Harriet, Jim's sister, married Richard Nestor from
Kaladhungi and Naini Tal and they had two
children, Ray and Vivian, who were also brought up
in the Corbett household. Christopher Edward,
Jim's brother, married Helen Mary Nestor (Richard
Nestor's sister).
John Quinton, Jim and sister
Maggie were very close and their mother called
them the 'Jam Sandwich'.
Mary Jane was Naini Tal's first estate agent negotiating
property for rent, selling plots and,
as time passed, she and Christopher William bought
land about the town on which they built houses.
These were sold from time to time to bring in a
little income.
The family were members of the church at Naini
Tal which was called St John-in-the-Wilderness.
The children were raised with the help of 'ayahs'
and as they grew up learned the local tongue and
two Indian dialects as well as Hindi. Jim became
familiar with the local religion and Hinduism.
Early on, his mother and Eugene Mary acted as
tutors to the children and the latest books were
always available for them to read. A considerable
amount of freedom appears to have been given to
the children and for Jim the surrounding jungle
must have proved a draw to him. Christopher
William retired from the post office at Naini Tal
in 1878 and was, by then, one of the city fathers.

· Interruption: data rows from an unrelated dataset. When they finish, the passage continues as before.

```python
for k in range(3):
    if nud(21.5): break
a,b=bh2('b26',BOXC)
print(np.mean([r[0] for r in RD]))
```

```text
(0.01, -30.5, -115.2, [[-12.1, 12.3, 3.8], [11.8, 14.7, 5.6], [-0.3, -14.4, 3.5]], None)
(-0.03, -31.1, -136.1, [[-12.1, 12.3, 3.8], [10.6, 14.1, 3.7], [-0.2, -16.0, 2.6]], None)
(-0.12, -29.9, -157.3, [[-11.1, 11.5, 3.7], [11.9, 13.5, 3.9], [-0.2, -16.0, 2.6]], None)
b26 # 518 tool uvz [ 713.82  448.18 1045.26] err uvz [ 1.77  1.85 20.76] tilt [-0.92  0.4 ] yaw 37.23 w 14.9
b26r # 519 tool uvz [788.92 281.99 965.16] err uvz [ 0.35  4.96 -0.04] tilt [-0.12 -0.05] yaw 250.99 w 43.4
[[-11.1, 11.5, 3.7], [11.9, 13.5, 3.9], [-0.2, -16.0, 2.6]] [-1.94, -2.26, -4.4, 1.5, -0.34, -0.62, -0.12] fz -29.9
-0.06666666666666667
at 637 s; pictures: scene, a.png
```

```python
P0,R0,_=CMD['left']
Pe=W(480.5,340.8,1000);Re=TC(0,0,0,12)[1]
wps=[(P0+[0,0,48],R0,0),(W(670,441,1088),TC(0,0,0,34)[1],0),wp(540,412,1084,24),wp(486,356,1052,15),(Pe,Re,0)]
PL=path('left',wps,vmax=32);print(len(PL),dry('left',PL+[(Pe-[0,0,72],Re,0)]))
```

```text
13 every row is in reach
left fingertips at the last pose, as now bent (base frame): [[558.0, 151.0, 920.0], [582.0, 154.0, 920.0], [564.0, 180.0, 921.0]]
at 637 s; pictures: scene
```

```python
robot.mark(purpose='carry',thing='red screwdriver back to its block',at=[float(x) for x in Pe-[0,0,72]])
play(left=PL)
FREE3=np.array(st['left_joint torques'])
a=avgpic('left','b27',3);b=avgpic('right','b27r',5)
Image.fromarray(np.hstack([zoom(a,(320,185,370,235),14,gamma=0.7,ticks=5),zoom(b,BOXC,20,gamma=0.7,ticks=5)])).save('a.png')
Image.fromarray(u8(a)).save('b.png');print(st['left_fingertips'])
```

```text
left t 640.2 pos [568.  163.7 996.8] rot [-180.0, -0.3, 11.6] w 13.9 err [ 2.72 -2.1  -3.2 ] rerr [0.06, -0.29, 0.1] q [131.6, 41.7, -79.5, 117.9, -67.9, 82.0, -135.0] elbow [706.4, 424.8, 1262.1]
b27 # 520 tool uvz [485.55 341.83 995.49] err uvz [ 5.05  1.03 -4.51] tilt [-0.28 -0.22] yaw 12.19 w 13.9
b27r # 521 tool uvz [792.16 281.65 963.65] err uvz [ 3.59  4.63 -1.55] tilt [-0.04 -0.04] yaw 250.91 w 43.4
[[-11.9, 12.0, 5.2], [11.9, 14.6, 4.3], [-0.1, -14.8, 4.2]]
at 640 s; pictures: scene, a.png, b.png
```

On Thursday 16th September 1880 it started to
rain, by Saturday 19th, 33 inches had fallen,
Cheena had turned to mud with the consistency of
porridge resulting in the great landslide. The
Corbett family watched horrified from their house
on Alma expecting to be carried away at any moment
by the mud torrent. It missed them by a hundred
yards and carried away parts of the Victoria Hotel
in Naini Tal, burying several people. The side of
the hillside then became fluid and a landslip took
place carrying everything away including the rest
of the hotel and those trying to extricate those
buried in the earlier fall. 151 persons were
killed. The Corbett's house in the valley was
close to where this landslip took place.
On Easter Sunday 1881 Christopher William had
sharp chest pains and died aged 58 on
21 April. He was buried at St
John-in-the-Wilderness. Jim was six years old and
his mother, Mary Jane, was left with 9 children to
raise. After Christopher William's death they sold
their house and moved across the valley, to a spot
1000 feet higher on the safer Ayarpata. The Alma
house was dismantled and moved lock stock and
barrel to the 1.7 acre site on Ayarpata where Mary
had bought a plot in 1871. They named their new
home Gurney House (ref 113 De on the map of Naini
Tal). There was also enough room on this plot to
build another house to rent called Clifton (ref.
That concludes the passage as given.